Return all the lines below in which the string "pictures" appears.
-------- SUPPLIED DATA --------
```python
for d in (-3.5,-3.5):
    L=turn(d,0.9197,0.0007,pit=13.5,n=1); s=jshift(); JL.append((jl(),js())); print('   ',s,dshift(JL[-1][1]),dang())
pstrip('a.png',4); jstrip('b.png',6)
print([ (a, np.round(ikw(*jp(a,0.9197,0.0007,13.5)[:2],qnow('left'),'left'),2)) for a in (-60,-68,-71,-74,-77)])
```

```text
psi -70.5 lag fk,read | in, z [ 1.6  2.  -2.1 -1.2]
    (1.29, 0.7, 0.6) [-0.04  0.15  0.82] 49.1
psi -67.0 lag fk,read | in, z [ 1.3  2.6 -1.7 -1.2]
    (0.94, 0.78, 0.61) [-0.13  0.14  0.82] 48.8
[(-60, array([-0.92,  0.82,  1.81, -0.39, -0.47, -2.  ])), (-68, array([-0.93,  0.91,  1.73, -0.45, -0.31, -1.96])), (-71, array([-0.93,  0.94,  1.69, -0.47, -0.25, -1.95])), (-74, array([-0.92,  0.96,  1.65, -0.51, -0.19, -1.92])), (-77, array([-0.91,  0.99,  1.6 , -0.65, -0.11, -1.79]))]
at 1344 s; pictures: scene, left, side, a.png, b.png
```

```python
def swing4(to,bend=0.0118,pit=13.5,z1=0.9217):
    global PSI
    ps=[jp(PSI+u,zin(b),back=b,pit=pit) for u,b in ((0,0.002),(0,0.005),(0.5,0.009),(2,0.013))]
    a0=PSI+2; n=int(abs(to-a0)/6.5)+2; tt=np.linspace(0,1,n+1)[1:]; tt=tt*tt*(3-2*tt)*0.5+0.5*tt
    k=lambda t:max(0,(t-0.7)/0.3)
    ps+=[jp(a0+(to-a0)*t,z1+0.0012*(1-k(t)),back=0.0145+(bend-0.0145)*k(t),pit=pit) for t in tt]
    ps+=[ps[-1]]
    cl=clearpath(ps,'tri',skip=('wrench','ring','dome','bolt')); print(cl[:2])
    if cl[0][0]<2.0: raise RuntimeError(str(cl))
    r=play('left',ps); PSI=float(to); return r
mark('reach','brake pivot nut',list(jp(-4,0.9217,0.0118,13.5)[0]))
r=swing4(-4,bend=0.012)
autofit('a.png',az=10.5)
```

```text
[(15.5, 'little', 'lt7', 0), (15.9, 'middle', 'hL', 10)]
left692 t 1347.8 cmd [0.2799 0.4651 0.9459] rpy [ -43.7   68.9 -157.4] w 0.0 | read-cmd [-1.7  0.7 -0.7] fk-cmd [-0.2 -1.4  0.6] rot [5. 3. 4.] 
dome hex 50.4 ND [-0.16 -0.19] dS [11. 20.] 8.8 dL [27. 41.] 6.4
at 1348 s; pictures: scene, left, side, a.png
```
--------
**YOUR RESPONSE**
at 1344 s; pictures: scene, left, side, a.png, b.png
at 1348 s; pictures: scene, left, side, a.png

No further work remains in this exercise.